The ancient name of the country round Dundalk was Muirimhne; but it has not been called by that name for some centuries. It appears to have been the patrimony of Cuchulainn; for in the tale, in the “Book of the Dun Cow,” from which extracts have been given, Fann calls him, “Great chief of the plain of Muirimhne.” He, probably, or the clan of which he was the head, owned all that part of northern Louth where the land is level, and up to the foot of the Cooley hills. All the County Louth is fairly studded with ruins of one sort or another. It is one of the most interesting counties in Ireland in an antiquarian point of view. It contains the remains of nearly thirty castles in almost all stages of preservation. One of the finest of them is only a few hundred yards from the dun of Cuchulainn. It is not in the least ruined, but its architecture shows it to be one of the oldest castles erected by the Anglo-Normans in Ireland. Its style is almost exactly that of the castle at Trim, which we know was built before the end of the twelfth century. Like Dunsochly Castle, near Finglas, in the County Dublin, the one near Cuchulainn’s dun must have been inhabited at a comparatively recent date, for modern windows have been opened on its front. The only light that was admitted into those old castles was what came through the narrow slits in the walls, about three feet long and six or eight inches wide. These served the double purpose of letting in light and discharging arrows through them. It does not seem to be known by whom the very fine Norman Keep at Castletown, County Louth, was built. There are many larger castles of the same kind in different parts of Ireland, but there are not many of its age in such a good state of preservation. There is a church in the immediate proximity of the castle, and the exact date of its erection seems also unknown. It is in a state of almost utter ruin. The County Louth can boast of having been the birth-place of St Brigit. She was born at Fachart, only a few miles from Castletown, but it was in Kildare she spent almost all her life, and it was there she died and was buried.

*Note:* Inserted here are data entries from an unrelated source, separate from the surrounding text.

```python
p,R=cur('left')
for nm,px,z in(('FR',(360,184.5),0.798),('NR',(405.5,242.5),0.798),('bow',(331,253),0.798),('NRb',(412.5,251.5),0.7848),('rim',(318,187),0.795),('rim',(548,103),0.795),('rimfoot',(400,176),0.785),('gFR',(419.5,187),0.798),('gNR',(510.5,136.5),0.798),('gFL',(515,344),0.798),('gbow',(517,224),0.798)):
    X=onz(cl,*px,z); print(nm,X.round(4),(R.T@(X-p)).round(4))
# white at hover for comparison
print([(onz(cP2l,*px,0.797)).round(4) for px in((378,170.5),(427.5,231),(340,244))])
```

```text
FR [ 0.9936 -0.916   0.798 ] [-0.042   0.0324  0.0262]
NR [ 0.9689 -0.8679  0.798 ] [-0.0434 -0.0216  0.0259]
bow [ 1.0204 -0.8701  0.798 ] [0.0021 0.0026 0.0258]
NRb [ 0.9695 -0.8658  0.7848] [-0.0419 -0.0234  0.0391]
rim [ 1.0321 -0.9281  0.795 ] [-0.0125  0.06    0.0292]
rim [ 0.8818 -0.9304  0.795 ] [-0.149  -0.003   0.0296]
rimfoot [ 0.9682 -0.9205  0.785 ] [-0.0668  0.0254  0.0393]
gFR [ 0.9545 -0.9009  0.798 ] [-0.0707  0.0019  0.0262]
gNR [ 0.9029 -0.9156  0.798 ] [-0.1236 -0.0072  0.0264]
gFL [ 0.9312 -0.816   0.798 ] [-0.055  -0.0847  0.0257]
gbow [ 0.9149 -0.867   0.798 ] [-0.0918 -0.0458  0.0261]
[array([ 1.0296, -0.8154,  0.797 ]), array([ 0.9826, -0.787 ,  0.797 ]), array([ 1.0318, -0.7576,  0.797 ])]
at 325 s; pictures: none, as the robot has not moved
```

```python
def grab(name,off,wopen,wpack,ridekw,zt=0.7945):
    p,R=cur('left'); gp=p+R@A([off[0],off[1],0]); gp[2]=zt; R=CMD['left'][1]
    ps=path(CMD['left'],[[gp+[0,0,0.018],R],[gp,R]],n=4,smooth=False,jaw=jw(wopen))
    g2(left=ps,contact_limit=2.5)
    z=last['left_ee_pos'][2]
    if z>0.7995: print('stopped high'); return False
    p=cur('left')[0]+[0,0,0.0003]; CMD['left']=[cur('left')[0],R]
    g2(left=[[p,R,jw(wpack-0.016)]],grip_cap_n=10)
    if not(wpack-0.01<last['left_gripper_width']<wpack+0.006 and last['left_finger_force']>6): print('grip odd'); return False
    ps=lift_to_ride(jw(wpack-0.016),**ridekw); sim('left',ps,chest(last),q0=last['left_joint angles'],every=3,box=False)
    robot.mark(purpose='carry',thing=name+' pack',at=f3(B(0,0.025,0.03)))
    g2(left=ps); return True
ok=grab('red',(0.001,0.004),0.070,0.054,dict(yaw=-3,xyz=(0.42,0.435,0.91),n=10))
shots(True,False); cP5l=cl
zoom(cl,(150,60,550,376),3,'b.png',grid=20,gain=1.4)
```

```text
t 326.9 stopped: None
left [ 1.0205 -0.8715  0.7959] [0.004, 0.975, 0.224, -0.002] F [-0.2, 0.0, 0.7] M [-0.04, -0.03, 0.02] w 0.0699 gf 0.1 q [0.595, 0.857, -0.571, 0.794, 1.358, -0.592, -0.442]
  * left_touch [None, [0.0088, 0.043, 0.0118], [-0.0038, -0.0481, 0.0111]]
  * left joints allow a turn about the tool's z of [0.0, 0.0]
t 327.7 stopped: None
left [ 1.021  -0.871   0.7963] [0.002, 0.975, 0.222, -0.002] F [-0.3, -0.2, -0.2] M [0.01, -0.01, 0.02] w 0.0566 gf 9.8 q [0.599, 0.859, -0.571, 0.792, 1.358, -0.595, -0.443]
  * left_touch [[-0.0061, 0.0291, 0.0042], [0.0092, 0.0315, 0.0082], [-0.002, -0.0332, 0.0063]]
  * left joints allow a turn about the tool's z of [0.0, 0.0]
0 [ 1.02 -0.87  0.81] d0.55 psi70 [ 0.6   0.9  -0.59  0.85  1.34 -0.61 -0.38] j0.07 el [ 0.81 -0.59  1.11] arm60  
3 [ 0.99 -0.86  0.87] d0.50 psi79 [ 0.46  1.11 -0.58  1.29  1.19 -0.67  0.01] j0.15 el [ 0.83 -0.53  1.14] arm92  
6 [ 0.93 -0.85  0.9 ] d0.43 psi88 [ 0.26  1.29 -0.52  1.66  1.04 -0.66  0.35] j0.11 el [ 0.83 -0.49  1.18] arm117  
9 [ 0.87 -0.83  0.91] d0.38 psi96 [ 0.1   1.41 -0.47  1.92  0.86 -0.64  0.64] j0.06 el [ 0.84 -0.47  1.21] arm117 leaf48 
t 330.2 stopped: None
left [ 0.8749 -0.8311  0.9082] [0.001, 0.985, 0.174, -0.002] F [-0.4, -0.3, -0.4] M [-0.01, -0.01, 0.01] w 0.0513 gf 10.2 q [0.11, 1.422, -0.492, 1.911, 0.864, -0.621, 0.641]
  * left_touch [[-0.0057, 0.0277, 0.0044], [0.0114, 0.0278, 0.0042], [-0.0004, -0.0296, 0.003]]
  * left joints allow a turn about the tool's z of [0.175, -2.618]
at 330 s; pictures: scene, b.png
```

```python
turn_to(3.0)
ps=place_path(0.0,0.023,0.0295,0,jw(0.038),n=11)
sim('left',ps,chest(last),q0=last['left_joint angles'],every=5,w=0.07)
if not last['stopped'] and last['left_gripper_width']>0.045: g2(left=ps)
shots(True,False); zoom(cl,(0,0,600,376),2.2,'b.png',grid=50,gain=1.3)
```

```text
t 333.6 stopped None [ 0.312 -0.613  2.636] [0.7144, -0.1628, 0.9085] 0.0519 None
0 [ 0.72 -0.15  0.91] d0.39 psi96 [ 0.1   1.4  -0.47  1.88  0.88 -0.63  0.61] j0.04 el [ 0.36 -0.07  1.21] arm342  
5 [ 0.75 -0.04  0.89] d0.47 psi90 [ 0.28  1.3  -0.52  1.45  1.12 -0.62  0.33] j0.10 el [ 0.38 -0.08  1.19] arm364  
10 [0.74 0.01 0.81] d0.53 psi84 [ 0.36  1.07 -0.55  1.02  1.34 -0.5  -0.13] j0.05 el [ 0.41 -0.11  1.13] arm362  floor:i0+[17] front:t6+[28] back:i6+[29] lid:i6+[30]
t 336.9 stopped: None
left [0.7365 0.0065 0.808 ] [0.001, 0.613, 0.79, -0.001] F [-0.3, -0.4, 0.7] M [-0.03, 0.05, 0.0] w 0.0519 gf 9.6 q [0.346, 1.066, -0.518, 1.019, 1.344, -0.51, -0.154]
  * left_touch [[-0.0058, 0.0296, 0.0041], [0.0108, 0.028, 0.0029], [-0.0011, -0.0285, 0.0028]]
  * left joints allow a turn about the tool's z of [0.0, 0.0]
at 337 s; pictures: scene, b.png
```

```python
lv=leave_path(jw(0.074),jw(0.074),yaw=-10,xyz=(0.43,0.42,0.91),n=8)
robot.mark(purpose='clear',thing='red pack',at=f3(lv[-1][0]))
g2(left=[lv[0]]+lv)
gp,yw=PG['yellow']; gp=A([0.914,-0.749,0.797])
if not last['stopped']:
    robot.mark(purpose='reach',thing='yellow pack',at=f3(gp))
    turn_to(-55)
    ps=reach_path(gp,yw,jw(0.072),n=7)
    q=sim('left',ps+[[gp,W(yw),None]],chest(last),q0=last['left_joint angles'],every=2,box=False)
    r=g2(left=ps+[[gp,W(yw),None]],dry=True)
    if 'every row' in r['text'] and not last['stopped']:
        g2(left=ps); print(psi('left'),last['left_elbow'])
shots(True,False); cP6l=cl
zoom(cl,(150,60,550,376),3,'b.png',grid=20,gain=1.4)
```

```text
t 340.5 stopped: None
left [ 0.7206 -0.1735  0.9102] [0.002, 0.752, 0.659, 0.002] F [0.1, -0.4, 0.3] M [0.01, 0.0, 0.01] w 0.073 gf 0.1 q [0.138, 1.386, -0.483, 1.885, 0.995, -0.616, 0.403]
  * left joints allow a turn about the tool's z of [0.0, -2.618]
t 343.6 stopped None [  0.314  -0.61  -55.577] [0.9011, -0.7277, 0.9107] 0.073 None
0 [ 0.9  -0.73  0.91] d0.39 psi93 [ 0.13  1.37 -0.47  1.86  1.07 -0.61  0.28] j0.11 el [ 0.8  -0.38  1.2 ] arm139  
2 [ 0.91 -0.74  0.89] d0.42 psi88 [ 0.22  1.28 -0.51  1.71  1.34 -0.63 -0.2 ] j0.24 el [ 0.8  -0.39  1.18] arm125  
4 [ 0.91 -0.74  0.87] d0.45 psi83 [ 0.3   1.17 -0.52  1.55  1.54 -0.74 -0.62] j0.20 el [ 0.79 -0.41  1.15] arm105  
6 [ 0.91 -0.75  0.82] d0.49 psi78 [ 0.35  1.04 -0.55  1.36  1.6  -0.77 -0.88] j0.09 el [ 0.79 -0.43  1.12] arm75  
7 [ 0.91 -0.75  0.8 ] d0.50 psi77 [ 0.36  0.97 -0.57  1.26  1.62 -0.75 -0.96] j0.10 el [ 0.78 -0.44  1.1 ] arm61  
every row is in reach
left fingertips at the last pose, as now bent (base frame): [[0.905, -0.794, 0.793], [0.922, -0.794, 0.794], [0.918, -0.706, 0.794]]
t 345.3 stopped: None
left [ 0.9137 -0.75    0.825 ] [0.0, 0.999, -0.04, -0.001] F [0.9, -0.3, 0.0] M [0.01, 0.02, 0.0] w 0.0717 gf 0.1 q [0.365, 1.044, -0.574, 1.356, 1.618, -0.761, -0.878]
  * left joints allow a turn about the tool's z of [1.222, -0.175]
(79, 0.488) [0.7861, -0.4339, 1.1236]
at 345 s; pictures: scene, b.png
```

There are few parts of Ireland more beautiful than the country round the ancient dun of Cuchulainn, and few parts less generally visited by tourists. Carlingford Loch is only a few miles from Dundalk, and except Clew Bay, and one or two others, there is nothing finer on all the coasts of Ireland. But the grandest and most striking scenery in this part of the country are the Mourne mountains in the County Down. There are higher mountain ranges in Ireland, but there are not any more bold, or more truly Alpine. Seen from the central parts of the County Louth, they and the Cooley mountains seem to form a continuous range of “sky-pointing peaks,” forming one of the finest, if not the very finest, mountain view in Ireland. The ancient name of the Mourne mountains was the Beanna Boirche. They were called the Mourne mountains from being in a territory anciently called Crioch Mughorna. It gave a title to Lord Cremorne, from whom, it is generally believed, the Cremorne Gardens in London derive their name. It has to be admitted that, in this instance, the Anglicised form of the name is the more euphonious.